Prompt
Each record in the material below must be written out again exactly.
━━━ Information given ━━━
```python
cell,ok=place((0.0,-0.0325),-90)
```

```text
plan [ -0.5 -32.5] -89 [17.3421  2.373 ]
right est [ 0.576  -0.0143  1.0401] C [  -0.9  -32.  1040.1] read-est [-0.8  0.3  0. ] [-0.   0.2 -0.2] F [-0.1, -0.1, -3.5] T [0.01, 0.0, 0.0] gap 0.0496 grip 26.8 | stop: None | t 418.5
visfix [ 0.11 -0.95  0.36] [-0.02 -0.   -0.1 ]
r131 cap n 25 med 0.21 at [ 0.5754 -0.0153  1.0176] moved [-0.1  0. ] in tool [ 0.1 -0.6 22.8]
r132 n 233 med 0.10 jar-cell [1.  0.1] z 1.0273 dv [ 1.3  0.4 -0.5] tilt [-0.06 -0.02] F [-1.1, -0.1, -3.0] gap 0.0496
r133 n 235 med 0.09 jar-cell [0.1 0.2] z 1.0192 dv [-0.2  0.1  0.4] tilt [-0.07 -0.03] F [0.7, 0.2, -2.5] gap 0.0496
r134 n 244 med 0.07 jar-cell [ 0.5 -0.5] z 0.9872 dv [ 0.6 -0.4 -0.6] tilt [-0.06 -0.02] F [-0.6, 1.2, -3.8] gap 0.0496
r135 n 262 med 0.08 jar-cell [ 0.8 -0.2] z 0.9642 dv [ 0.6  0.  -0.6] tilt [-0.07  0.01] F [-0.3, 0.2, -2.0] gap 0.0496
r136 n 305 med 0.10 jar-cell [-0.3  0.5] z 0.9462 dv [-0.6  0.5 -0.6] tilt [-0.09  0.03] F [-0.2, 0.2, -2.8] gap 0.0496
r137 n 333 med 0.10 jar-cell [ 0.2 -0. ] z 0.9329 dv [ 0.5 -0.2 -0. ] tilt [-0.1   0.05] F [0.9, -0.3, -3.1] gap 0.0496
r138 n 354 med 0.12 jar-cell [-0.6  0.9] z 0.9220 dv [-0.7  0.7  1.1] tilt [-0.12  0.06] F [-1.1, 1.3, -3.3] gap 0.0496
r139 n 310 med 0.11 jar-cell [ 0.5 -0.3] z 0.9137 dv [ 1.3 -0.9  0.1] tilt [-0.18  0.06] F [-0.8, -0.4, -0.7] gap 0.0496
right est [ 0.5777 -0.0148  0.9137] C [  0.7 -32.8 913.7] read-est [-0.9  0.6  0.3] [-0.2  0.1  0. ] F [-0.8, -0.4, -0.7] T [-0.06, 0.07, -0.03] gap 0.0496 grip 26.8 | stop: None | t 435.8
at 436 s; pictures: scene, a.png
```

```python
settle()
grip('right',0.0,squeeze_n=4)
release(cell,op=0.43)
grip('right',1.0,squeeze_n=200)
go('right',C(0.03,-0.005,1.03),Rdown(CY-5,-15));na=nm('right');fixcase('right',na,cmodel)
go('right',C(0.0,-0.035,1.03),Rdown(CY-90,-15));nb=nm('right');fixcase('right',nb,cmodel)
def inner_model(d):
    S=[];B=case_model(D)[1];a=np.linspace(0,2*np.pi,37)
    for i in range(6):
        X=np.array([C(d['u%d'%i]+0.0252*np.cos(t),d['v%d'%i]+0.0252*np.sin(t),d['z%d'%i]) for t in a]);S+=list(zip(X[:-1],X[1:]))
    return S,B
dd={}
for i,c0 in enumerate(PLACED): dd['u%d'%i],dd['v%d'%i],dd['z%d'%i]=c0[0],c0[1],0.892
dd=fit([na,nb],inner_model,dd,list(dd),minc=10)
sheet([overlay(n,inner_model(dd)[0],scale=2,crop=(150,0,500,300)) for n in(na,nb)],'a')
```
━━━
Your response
```python
cell,ok=place((0.0,-0.0325),-90)
```

```text
plan [ -0.5 -32.5] -89 [17.3421  2.373 ]
right est [ 0.576  -0.0143  1.0401] C [  -0.9  -32.  1040.1] read-est [-0.8  0.3  0. ] [-0.   0.2 -0.2] F [-0.1, -0.1, -3.5] T [0.01, 0.0, 0.0] gap 0.0496 grip 26.8 | stop: None | t 418.5
visfix [ 0.11 -0.95  0.36] [-0.02 -0.   -0.1 ]
r131 cap n 25 med 0.21 at [ 0.5754 -0.0153  1.0176] moved [-0.1  0. ] in tool [ 0.1 -0.6 22.8]
r132 n 233 med 0.10 jar-cell [1.  0.1] z 1.0273 dv [ 1.3  0.4 -0.5] tilt [-0.06 -0.02] F [-1.1, -0.1, -3.0] gap 0.0496
r133 n 235 med 0.09 jar-cell [0.1 0.2] z 1.0192 dv [-0.2  0.1  0.4] tilt [-0.07 -0.03] F [0.7, 0.2, -2.5] gap 0.0496
r134 n 244 med 0.07 jar-cell [ 0.5 -0.5] z 0.9872 dv [ 0.6 -0.4 -0.6] tilt [-0.06 -0.02] F [-0.6, 1.2, -3.8] gap 0.0496
r135 n 262 med 0.08 jar-cell [ 0.8 -0.2] z 0.9642 dv [ 0.6  0.  -0.6] tilt [-0.07  0.01] F [-0.3, 0.2, -2.0] gap 0.0496
r136 n 305 med 0.10 jar-cell [-0.3  0.5] z 0.9462 dv [-0.6  0.5 -0.6] tilt [-0.09  0.03] F [-0.2, 0.2, -2.8] gap 0.0496
r137 n 333 med 0.10 jar-cell [ 0.2 -0. ] z 0.9329 dv [ 0.5 -0.2 -0. ] tilt [-0.1   0.05] F [0.9, -0.3, -3.1] gap 0.0496
r138 n 354 med 0.12 jar-cell [-0.6  0.9] z 0.9220 dv [-0.7  0.7  1.1] tilt [-0.12  0.06] F [-1.1, 1.3, -3.3] gap 0.0496
r139 n 310 med 0.11 jar-cell [ 0.5 -0.3] z 0.9137 dv [ 1.3 -0.9  0.1] tilt [-0.18  0.06] F [-0.8, -0.4, -0.7] gap 0.0496
right est [ 0.5777 -0.0148  0.9137] C [  0.7 -32.8 913.7] read-est [-0.9  0.6  0.3] [-0.2  0.1  0. ] F [-0.8, -0.4, -0.7] T [-0.06, 0.07, -0.03] gap 0.0496 grip 26.8 | stop: None | t 435.8
at 436 s; pictures: scene, a.png
```

```python
settle()
grip('right',0.0,squeeze_n=4)
release(cell,op=0.43)
grip('right',1.0,squeeze_n=200)
go('right',C(0.03,-0.005,1.03),Rdown(CY-5,-15));na=nm('right');fixcase('right',na,cmodel)
go('right',C(0.0,-0.035,1.03),Rdown(CY-90,-15));nb=nm('right');fixcase('right',nb,cmodel)
def inner_model(d):
    S=[];B=case_model(D)[1];a=np.linspace(0,2*np.pi,37)
    for i in range(6):
        X=np.array([C(d['u%d'%i]+0.0252*np.cos(t),d['v%d'%i]+0.0252*np.sin(t),d['z%d'%i]) for t in a]);S+=list(zip(X[:-1],X[1:]))
    return S,B
dd={}
for i,c0 in enumerate(PLACED): dd['u%d'%i],dd['v%d'%i],dd['z%d'%i]=c0[0],c0[1],0.892
dd=fit([na,nb],inner_model,dd,list(dd),minc=10)
sheet([overlay(n,inner_model(dd)[0],scale=2,crop=(150,0,500,300)) for n in(na,nb)],'a')
```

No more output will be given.